Photography And Half-Thoughts By Mitchell Hegman

...because some of it is pretty and some of it is not.

Sunday, April 5, 2015

Cemetery Island


Only a little more than a dozen miles east of Helena, Montana, the windswept waves of Canyon Ferry Reservoir shuffle overtop of what was once Canton Valley.  In July of 1805, the Lewis and Clark Corps of Discovery pushed through the valley as they followed the Missouri River.  The river, at that time, looped through fertile bottoms there.  By the end of the late 1800s, Canton Valley boasted a modest population of ranchers and prospectors and all manner of people seeking a beginning in the New West.

After the construction of (the second) Canyon Ferry Dam in the 1950s, the waters of Canyon Ferry Reservoir slowly swallowed the whole valley.  The looping river, the ranches, the first dam, and a small village named Canton—all vanished inch by inch as the waters rose.

As a boy, I spent summers at my Aunt Jo’s cabin on the reservoir.  While fishing from her floating dock in one of the boulder-heaped bays, I imagined trout swimming through underwater mansions.
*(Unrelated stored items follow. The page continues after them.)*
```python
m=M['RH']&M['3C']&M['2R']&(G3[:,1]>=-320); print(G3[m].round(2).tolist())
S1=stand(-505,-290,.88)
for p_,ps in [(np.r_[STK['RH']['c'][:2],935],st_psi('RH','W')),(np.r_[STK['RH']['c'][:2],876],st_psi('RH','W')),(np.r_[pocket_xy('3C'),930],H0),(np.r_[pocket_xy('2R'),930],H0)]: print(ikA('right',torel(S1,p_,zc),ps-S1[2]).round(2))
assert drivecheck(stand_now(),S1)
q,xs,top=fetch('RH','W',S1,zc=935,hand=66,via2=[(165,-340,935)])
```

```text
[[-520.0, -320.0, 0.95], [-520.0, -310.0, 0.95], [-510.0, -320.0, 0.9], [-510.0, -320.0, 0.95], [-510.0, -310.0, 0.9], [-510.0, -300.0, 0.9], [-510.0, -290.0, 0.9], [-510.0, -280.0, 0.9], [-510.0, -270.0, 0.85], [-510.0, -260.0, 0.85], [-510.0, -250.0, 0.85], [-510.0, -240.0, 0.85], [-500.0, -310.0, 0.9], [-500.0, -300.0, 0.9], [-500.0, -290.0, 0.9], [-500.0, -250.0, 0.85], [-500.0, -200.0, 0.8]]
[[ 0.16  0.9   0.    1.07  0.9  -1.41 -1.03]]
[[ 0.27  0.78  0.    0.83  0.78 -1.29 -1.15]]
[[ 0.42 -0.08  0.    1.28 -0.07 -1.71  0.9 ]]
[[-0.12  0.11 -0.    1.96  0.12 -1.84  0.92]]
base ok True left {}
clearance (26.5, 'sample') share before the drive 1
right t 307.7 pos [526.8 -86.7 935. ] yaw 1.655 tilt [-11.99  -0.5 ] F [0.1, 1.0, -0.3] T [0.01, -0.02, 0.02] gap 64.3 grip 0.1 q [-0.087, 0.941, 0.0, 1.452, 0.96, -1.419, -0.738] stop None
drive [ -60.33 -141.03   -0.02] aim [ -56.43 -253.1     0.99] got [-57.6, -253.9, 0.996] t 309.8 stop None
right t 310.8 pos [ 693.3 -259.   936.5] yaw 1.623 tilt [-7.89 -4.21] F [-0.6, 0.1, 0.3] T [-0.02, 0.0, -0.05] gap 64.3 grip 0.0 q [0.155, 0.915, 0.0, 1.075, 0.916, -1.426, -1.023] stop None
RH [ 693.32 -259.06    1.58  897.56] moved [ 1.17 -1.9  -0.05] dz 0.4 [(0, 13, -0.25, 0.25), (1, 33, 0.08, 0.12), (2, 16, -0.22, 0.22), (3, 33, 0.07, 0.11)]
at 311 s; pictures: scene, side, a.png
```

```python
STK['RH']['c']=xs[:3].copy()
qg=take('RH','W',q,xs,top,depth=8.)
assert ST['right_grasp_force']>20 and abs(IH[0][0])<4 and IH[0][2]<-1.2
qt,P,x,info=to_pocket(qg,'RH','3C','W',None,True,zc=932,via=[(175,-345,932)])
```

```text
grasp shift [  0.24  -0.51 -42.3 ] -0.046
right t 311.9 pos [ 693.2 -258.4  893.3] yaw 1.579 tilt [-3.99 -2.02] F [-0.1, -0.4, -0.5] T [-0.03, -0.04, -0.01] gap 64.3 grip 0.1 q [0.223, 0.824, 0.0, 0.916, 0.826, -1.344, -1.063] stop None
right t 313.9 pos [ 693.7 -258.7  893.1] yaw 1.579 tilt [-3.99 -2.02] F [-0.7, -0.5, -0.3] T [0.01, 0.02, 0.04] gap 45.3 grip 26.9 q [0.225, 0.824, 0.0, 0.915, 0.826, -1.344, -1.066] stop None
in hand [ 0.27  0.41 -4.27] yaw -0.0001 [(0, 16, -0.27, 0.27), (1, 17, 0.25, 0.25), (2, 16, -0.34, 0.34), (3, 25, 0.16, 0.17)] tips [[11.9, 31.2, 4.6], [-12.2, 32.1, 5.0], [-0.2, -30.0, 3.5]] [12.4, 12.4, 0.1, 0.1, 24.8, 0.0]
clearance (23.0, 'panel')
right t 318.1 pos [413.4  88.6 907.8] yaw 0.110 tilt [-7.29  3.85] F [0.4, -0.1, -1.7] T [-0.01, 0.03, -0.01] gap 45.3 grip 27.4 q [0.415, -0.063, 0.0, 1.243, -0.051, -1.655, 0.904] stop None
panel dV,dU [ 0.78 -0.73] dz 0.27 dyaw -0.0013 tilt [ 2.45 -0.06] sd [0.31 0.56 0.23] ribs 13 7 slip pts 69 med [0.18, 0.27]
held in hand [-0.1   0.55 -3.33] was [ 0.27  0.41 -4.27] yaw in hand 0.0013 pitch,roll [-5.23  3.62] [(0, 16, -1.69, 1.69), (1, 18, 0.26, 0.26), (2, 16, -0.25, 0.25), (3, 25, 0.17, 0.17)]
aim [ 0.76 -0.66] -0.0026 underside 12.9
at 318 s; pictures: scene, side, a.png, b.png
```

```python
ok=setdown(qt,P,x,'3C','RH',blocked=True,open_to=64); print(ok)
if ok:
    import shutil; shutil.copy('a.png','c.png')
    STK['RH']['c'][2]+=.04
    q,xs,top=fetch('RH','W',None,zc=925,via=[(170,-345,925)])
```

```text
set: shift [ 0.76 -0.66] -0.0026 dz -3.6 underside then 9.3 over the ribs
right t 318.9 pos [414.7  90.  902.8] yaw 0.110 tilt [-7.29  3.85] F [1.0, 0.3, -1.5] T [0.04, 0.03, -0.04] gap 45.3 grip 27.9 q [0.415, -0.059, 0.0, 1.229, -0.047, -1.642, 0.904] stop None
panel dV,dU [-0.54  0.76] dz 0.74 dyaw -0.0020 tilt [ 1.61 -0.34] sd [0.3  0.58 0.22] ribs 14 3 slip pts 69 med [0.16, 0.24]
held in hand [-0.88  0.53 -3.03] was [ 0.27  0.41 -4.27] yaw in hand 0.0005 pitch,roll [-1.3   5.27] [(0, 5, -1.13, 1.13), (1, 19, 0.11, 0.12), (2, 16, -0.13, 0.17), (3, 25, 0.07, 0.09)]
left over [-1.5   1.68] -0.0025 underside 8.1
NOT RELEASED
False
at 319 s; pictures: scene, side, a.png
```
I imagined schools of perch splitting apart like above-water antelope bands to pour right through submerged post-and-rail fences.  I imagined the underwater forests.

Yesterday, that girl and I walked down through the boulders at Overlook to view Cemetery Island.  A cemetery dating back to the days of Canton Valley remains on the isolated land mass there.  Posted are a couple of photographs I captured with my twice-as-smarter-than-me-phone.  One is a photo of that girl standing among the boulders.